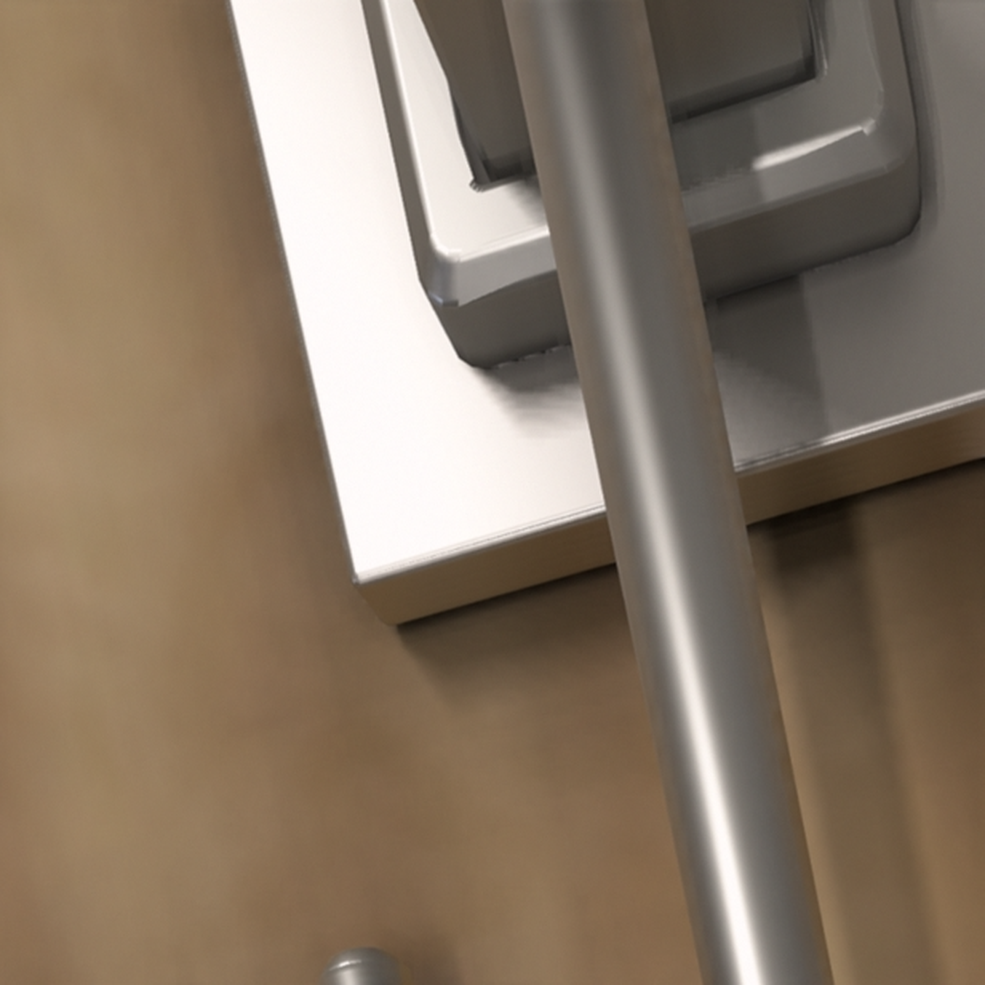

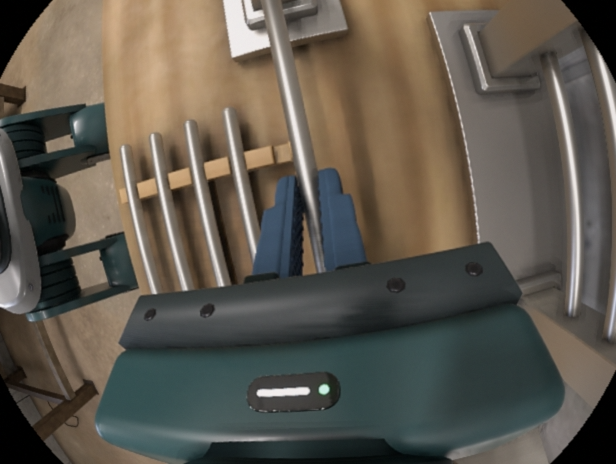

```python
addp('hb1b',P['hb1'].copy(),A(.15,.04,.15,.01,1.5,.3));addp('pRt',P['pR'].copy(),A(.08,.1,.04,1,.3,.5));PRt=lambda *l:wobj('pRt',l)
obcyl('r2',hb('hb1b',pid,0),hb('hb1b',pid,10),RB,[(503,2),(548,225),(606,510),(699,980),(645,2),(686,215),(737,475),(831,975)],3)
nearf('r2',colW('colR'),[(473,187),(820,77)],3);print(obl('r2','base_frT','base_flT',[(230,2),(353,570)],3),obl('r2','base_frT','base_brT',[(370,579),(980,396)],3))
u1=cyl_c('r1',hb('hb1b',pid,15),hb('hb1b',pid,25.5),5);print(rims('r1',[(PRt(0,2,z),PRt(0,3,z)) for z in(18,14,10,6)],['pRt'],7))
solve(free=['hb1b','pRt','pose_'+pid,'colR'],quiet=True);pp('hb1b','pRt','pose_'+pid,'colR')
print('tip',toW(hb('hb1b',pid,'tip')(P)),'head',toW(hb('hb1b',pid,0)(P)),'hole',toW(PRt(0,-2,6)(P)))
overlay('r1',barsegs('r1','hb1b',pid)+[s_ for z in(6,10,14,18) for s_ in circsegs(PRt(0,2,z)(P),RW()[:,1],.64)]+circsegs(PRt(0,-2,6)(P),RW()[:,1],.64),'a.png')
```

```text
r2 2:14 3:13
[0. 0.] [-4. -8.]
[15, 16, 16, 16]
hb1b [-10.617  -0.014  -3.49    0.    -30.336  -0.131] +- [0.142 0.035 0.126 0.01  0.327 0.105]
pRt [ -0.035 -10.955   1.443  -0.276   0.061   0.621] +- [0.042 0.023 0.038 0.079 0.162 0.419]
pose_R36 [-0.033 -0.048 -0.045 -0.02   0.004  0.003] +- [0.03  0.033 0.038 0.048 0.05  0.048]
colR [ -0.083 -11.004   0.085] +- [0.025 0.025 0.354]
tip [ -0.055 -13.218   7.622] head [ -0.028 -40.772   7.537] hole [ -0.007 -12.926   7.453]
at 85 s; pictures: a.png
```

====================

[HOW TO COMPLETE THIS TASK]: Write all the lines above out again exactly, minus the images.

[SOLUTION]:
```python
addp('hb1b',P['hb1'].copy(),A(.15,.04,.15,.01,1.5,.3));addp('pRt',P['pR'].copy(),A(.08,.1,.04,1,.3,.5));PRt=lambda *l:wobj('pRt',l)
obcyl('r2',hb('hb1b',pid,0),hb('hb1b',pid,10),RB,[(503,2),(548,225),(606,510),(699,980),(645,2),(686,215),(737,475),(831,975)],3)
nearf('r2',colW('colR'),[(473,187),(820,77)],3);print(obl('r2','base_frT','base_flT',[(230,2),(353,570)],3),obl('r2','base_frT','base_brT',[(370,579),(980,396)],3))
u1=cyl_c('r1',hb('hb1b',pid,15),hb('hb1b',pid,25.5),5);print(rims('r1',[(PRt(0,2,z),PRt(0,3,z)) for z in(18,14,10,6)],['pRt'],7))
solve(free=['hb1b','pRt','pose_'+pid,'colR'],quiet=True);pp('hb1b','pRt','pose_'+pid,'colR')
print('tip',toW(hb('hb1b',pid,'tip')(P)),'head',toW(hb('hb1b',pid,0)(P)),'hole',toW(PRt(0,-2,6)(P)))
overlay('r1',barsegs('r1','hb1b',pid)+[s_ for z in(6,10,14,18) for s_ in circsegs(PRt(0,2,z)(P),RW()[:,1],.64)]+circsegs(PRt(0,-2,6)(P),RW()[:,1],.64),'a.png')
```

```text
r2 2:14 3:13
[0. 0.] [-4. -8.]
[15, 16, 16, 16]
hb1b [-10.617  -0.014  -3.49    0.    -30.336  -0.131] +- [0.142 0.035 0.126 0.01  0.327 0.105]
pRt [ -0.035 -10.955   1.443  -0.276   0.061   0.621] +- [0.042 0.023 0.038 0.079 0.162 0.419]
pose_R36 [-0.033 -0.048 -0.045 -0.02   0.004  0.003] +- [0.03  0.033 0.038 0.048 0.05  0.048]
colR [ -0.083 -11.004   0.085] +- [0.025 0.025 0.354]
tip [ -0.055 -13.218   7.622] head [ -0.028 -40.772   7.537] hole [ -0.007 -12.926   7.453]
at 85 s; pictures: a.png
```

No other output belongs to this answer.